V -Y esa imitación -exclamé yo-, ¿no versa, por Zeus, sobre algo que está a tres puestos de distancia de la verdad? ¿No es así?

-Sí.

-¿Y cuál es el elemento del hombre sobre el que ejerce el poder que le es propio?

-¿A qué te refieres?

-A lo siguiente: una cosa de un tamaño determinado no nos parece igual a la vista de cerca que de lejos.

-No, en efecto.

-Y unos mismos objetos nos parecen curvos o rectos según los veamos en el agua o fuera de ella, y cóncavos o convexos conforme a un extravío de visión en lo que toca a los colores; y en general, se revela en nuestra alma la existencia de toda una serie de perturbaciones de este tipo y, por esta debilidad de nuestra naturaleza, la pintura sombreada, la prestidigitación y otras muchas invenciones por el estilo son aplicadas y ponen por obra todos los recursos de la magia.

-Verdad es.

-¿Y no se nos muestran como los remedios más acomodados de ello el medir, el contar y el pesar, de modo que no se nos imponga esa apariencia mayor o menor o de mayor número o más peso, sino lo que cuenta, mide o pesa?

-¿Cómo no?

-Pues eso será, de cierto, obra del elemento calculador que existe en nuestra alma.

-Obra suya ciertamente.

-Y a ese elemento, una vez que ha medido unas cosas como mayores o menores o iguales que otras, se le aparecen términos contrarios como juntos al mismo tiempo en un mismo objeto.

-Cierto.

-¿Pero no dijimos que era imposible que a una misma facultad se le muestren los contrarios al mismo tiempo en un objeto mismo ?

-Y con razón lo dijimos.

-Por tanto, lo que en nuestra alma opina prescindiendo de la medida no es lo mismo que lo que opina conforme a la medida.

-No en modo alguno.

-Y lo que da fe a la medida y al cálculo será lo mejor de nuestra alma.

-¿Cómo no?

-Y lo que a ello se opone será alguna de las cosas viles que en nosotros hay.

-Necesariamente.

-A esta confesión quería yo llegar cuando dije que la pintura y, en general, todo arte imitativo hace sus trabajos a gran distancia de la verdad y trata y tiene amistad con aquella parte de nosotros que se aparta de la razón , y ello sin ningún fin sano ni verdadero.

-Exactamente -dijo.

-Y así, cosa vil y ayuntada a cosa vil, sólo lo vil es engendrado por el arte imitativo.

-Tal parece.

-¿Y sólo -pregunté- el que corresponde a la visión o también el que corresponde al oído, al cual llamamos poesía?

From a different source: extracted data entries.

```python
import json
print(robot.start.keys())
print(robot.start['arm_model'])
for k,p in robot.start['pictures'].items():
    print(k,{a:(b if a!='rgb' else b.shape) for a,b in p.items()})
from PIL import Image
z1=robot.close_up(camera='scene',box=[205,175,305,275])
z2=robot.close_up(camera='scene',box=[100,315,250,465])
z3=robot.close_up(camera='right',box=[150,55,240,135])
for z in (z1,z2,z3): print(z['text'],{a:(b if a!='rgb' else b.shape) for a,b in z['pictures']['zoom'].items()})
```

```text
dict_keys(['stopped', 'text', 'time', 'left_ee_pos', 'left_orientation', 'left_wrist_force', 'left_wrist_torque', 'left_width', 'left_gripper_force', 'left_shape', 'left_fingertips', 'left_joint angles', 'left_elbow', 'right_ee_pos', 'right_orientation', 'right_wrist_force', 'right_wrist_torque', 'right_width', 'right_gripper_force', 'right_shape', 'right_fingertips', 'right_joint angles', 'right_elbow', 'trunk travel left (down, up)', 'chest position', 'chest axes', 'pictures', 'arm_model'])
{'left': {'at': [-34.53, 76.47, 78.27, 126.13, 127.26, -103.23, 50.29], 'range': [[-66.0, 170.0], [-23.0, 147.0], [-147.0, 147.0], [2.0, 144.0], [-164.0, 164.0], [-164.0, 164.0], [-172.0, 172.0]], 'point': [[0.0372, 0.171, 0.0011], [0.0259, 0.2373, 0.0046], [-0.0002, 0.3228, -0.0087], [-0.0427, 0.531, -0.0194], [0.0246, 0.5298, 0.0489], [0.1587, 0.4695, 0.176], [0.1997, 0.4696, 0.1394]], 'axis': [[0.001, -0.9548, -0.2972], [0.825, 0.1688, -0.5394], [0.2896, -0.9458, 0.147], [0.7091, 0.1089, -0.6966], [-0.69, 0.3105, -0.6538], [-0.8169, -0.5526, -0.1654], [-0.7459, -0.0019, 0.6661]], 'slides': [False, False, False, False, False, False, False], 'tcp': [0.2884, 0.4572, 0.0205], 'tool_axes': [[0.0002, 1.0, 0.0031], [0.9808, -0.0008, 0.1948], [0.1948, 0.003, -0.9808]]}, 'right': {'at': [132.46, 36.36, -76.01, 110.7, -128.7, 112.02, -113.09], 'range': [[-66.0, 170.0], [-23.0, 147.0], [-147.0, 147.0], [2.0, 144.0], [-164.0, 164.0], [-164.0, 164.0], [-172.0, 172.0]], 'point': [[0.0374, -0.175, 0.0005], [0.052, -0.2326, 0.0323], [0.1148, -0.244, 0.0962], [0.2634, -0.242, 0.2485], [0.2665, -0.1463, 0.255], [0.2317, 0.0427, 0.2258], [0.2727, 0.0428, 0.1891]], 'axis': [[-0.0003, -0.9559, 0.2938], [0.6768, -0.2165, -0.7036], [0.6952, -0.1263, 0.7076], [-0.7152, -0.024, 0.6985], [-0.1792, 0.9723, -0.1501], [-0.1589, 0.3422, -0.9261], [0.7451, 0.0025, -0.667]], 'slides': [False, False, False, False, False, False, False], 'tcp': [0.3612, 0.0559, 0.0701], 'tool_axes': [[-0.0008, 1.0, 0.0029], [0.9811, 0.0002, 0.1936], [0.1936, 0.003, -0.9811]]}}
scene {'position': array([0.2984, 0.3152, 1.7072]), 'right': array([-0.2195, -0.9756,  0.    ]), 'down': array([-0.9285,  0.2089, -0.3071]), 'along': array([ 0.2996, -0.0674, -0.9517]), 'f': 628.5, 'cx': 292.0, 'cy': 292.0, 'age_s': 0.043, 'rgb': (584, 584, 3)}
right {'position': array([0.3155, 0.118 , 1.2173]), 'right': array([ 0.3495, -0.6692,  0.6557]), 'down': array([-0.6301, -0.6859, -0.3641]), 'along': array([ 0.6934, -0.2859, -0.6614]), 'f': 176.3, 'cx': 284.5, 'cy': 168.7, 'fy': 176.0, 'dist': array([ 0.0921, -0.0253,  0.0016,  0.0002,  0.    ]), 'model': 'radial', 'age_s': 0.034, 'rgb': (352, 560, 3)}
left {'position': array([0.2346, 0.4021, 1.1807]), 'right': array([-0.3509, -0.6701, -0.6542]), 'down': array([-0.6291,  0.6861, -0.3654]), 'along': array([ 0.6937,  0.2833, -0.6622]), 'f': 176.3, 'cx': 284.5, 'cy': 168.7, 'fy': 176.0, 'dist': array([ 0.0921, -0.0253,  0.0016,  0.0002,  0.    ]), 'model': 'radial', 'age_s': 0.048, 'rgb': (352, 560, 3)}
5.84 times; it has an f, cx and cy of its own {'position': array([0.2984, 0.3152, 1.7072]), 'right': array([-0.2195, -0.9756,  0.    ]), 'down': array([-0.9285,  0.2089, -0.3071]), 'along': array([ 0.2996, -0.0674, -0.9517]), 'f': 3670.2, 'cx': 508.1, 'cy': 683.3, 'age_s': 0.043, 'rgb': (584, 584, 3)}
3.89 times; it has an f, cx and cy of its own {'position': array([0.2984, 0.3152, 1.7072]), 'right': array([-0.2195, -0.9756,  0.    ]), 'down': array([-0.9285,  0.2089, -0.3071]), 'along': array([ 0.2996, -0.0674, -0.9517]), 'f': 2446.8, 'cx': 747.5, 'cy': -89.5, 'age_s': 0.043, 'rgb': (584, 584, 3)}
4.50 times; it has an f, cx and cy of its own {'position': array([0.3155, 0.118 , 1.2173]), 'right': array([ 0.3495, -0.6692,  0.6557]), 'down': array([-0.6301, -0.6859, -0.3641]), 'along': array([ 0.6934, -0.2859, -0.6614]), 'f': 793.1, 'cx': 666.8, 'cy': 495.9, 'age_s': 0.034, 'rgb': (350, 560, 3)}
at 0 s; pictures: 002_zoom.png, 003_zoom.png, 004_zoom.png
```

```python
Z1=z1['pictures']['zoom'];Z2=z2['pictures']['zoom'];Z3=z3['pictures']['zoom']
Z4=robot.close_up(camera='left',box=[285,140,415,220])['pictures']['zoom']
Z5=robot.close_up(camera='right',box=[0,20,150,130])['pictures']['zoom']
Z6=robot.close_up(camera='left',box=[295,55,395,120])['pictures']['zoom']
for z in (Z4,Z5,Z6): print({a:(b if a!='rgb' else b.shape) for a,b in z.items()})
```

-Es natural -dijo- que también este segundo.

-Pero ahora -dije- no demos crédito exclusivamente a su analogía con la pintura; vayamos a aquella parte de nuestra mente ala que habla la poesía imitativa y veamos si es deleznable o digna de aprecio.

-Así hay que hacerlo.

-Sea nuestra proposición la siguiente: la poesía imitativa nos presenta a los hombres realizando actos forzosos o voluntarios a causa de los cuales piensan que son felices o desgraciados y en los que se encuentran ya apesadumbrados, ya satisfechos. ¿Hay algo además de esto?

-Nada.

-¿Y acaso el hombre se mantiene en todos ellos en un mismo pensamiento? ¿O se dividirá también en sus actos y se pondrá en lucha consigo mismo a la manera en que se dividía en la visión y tenía en sí al mismo tiempo opiniones contrarias sobre los mismos objetos?

Bien se me ocurre que no haría falta que nos pusiéramos de acuerdo sobre ello, porque en lo que va dicho quedamos suficientemente conformes sobre todos esos puntos, a saber, en que nuestra alma está llena de miles de contradicciones de esta clase.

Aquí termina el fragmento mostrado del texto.